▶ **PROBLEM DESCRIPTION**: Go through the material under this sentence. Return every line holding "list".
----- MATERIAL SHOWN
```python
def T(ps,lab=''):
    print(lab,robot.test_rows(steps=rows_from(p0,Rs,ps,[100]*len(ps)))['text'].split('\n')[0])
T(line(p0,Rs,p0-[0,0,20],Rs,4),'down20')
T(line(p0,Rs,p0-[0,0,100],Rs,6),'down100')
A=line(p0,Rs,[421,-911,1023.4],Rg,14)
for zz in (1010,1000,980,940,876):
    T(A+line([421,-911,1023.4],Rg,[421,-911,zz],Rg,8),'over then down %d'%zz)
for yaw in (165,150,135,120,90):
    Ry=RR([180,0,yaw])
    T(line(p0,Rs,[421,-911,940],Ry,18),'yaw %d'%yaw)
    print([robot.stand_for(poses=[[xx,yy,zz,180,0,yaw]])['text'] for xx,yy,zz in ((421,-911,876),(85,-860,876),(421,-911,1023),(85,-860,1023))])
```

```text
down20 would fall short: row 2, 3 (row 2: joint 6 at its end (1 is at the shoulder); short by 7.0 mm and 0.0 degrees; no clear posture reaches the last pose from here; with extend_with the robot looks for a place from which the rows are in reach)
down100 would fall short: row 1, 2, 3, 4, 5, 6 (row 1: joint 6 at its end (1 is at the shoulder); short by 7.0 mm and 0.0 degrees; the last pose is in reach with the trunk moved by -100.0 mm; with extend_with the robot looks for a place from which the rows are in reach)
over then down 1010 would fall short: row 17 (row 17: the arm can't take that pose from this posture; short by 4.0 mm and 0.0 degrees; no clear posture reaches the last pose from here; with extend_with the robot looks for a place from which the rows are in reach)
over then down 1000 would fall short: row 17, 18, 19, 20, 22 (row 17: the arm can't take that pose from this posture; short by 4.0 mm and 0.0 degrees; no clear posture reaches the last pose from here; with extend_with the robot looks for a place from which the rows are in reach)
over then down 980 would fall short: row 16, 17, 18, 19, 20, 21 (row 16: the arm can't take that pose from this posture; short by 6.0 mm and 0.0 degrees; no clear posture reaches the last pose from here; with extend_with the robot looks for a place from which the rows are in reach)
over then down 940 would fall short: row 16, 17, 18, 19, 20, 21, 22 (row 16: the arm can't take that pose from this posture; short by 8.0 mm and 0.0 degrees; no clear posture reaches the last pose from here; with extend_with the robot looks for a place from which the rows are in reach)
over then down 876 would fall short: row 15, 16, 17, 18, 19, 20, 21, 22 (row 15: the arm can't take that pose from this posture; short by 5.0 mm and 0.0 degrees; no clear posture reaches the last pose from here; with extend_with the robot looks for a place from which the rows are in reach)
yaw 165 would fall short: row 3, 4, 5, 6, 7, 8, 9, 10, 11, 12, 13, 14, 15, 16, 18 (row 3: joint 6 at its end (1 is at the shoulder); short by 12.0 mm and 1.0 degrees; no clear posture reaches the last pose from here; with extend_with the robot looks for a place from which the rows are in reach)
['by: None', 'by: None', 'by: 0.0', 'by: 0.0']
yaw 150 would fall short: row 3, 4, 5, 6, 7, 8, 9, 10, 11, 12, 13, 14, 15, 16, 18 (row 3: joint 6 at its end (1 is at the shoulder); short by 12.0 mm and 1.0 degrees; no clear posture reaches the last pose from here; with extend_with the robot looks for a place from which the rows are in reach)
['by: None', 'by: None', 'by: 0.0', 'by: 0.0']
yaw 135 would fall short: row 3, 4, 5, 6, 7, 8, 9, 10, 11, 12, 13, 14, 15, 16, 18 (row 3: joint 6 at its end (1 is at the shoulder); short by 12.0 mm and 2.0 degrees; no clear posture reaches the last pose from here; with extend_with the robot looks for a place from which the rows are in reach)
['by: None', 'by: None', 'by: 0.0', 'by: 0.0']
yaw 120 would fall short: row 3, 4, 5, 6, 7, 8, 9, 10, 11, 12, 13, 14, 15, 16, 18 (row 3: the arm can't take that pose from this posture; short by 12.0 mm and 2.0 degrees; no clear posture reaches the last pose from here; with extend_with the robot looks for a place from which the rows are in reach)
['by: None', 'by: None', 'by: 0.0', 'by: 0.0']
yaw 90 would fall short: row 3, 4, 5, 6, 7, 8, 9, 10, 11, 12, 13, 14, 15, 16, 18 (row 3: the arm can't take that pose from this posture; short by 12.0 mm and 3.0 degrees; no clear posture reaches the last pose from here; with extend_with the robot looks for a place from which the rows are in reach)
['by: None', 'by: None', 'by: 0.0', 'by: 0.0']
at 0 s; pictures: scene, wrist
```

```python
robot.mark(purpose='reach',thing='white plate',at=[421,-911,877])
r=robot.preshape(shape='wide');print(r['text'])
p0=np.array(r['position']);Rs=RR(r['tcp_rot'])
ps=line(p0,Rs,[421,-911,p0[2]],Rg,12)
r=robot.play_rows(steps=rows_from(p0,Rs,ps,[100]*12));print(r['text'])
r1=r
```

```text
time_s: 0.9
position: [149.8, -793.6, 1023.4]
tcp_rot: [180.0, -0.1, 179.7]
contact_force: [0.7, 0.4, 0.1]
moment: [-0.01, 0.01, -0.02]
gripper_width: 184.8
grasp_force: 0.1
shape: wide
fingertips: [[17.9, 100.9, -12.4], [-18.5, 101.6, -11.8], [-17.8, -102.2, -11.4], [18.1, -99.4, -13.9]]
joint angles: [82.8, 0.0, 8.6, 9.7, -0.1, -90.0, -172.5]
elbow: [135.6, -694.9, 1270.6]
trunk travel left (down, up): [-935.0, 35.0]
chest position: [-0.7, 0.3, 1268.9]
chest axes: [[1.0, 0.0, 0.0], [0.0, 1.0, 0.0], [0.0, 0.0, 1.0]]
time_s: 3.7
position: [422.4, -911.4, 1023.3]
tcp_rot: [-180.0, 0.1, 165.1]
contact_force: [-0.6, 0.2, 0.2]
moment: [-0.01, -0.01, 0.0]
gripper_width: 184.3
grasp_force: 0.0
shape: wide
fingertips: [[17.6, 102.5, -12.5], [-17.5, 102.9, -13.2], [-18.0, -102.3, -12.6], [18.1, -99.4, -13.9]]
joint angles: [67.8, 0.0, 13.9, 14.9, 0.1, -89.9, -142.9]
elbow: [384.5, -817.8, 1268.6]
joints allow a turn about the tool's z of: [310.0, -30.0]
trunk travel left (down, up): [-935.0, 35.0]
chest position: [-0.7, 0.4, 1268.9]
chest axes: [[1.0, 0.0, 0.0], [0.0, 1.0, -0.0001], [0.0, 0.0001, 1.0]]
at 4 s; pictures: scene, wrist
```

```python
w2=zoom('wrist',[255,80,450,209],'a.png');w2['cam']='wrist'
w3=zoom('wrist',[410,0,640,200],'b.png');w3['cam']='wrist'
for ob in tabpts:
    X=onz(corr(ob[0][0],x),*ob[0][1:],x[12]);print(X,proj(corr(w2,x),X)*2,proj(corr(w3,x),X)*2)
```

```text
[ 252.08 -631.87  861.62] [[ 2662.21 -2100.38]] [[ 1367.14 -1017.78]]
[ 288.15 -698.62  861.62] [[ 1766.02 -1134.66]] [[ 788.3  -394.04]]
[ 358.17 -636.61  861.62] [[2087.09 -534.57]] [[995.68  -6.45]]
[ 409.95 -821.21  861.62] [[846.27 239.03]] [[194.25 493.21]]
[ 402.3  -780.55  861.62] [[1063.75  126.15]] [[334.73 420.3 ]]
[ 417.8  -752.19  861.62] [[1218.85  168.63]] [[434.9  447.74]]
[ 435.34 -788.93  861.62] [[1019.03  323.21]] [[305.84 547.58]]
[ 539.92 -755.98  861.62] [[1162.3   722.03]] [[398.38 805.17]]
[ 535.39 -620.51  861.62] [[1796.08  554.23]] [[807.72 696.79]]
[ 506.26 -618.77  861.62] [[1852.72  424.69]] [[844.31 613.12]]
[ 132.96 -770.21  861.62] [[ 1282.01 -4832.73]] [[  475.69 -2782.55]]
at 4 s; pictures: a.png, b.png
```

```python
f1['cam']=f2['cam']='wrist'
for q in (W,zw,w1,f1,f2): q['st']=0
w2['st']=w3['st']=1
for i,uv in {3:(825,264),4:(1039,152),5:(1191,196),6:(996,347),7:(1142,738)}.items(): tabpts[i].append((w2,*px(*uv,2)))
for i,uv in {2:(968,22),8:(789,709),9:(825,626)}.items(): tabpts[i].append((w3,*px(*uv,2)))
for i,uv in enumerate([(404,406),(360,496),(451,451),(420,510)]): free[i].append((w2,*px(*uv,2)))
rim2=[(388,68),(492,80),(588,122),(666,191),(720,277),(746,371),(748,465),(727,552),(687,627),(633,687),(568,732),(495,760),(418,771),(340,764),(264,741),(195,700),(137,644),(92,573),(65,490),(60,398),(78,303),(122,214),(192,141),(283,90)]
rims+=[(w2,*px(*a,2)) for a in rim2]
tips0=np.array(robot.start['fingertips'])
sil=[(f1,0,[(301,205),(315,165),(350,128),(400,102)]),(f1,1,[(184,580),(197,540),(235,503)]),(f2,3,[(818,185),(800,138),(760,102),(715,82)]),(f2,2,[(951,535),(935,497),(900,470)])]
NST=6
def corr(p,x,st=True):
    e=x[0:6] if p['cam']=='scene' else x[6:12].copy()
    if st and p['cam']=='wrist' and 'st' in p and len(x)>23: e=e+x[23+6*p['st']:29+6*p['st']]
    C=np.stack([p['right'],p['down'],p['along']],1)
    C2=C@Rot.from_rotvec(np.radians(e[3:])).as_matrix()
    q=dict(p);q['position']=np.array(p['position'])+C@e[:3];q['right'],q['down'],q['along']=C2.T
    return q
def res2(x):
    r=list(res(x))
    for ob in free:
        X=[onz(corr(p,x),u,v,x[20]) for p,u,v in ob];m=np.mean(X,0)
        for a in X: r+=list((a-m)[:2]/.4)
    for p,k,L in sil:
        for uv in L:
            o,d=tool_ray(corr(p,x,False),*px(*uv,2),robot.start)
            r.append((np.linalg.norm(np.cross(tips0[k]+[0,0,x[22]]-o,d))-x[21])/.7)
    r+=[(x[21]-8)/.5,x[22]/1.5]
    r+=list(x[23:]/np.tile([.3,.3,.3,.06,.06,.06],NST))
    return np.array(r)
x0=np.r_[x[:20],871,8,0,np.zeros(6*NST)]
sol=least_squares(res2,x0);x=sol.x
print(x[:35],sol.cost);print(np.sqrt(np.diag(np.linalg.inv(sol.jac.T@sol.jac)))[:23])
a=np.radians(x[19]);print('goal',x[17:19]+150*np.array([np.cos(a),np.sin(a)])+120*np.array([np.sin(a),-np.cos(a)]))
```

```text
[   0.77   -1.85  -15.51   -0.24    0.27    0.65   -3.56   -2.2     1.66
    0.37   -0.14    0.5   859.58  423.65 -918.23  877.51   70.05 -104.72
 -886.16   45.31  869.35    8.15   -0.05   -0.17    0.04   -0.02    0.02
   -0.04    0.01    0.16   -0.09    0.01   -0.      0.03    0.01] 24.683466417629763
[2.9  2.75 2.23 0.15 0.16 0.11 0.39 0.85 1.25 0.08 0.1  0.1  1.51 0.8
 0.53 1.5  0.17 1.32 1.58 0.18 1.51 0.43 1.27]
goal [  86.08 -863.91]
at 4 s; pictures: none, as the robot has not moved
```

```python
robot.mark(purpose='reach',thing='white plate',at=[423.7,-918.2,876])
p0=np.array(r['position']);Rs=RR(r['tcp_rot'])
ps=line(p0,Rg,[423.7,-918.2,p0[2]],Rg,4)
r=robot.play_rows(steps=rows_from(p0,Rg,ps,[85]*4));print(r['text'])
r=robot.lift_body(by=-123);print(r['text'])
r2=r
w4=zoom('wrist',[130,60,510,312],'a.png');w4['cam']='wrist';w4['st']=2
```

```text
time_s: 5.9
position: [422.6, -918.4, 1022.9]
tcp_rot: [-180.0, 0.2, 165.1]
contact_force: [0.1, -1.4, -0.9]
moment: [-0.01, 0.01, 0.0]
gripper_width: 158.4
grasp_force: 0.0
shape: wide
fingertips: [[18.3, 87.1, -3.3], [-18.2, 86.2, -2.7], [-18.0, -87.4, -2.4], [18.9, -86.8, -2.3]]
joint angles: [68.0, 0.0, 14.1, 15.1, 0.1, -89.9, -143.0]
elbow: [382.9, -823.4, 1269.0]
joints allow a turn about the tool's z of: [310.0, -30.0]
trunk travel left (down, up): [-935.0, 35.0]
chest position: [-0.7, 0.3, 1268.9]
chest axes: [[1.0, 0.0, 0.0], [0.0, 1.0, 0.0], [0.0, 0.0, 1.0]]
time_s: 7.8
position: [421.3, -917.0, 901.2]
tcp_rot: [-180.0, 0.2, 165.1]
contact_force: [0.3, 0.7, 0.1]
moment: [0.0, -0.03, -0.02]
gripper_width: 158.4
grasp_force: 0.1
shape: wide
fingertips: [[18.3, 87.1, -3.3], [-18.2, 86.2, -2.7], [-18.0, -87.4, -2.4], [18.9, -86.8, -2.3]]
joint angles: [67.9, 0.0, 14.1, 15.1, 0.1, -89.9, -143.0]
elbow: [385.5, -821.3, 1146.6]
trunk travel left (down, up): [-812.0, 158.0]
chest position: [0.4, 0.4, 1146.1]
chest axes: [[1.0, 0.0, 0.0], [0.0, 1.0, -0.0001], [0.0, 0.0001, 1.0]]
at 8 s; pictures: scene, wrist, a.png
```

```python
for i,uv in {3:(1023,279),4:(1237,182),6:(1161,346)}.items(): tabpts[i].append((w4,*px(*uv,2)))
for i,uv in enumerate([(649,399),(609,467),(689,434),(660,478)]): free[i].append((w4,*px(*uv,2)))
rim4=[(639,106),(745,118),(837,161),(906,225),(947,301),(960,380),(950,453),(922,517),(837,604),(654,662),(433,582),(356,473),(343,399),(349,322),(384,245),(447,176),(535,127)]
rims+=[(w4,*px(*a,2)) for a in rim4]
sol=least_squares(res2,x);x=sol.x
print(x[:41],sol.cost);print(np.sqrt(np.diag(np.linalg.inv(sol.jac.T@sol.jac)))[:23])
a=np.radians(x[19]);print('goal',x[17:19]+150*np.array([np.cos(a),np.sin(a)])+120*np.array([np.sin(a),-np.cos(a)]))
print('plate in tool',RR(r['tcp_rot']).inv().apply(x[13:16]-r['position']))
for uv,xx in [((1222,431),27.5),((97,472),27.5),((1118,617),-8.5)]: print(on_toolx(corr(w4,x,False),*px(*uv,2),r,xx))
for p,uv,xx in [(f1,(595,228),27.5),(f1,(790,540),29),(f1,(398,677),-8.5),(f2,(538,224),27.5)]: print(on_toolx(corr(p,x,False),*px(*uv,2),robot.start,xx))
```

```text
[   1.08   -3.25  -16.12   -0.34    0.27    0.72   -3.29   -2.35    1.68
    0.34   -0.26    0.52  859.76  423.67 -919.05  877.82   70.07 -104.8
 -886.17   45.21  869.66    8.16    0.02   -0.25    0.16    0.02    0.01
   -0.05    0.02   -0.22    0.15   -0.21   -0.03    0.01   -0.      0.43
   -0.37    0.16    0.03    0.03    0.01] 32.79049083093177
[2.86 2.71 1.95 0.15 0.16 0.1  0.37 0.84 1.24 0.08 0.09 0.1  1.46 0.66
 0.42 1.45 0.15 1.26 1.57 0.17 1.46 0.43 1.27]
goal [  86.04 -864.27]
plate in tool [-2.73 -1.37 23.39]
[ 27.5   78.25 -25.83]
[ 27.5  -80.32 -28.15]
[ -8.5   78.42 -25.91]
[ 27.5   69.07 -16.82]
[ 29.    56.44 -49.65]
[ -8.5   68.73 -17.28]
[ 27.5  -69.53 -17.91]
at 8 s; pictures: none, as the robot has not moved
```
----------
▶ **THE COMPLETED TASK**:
    r=list(res(x))
        for a in X: r+=list((a-m)[:2]/.4)
    r+=list(x[23:]/np.tile([.3,.3,.3,.06,.06,.06],NST))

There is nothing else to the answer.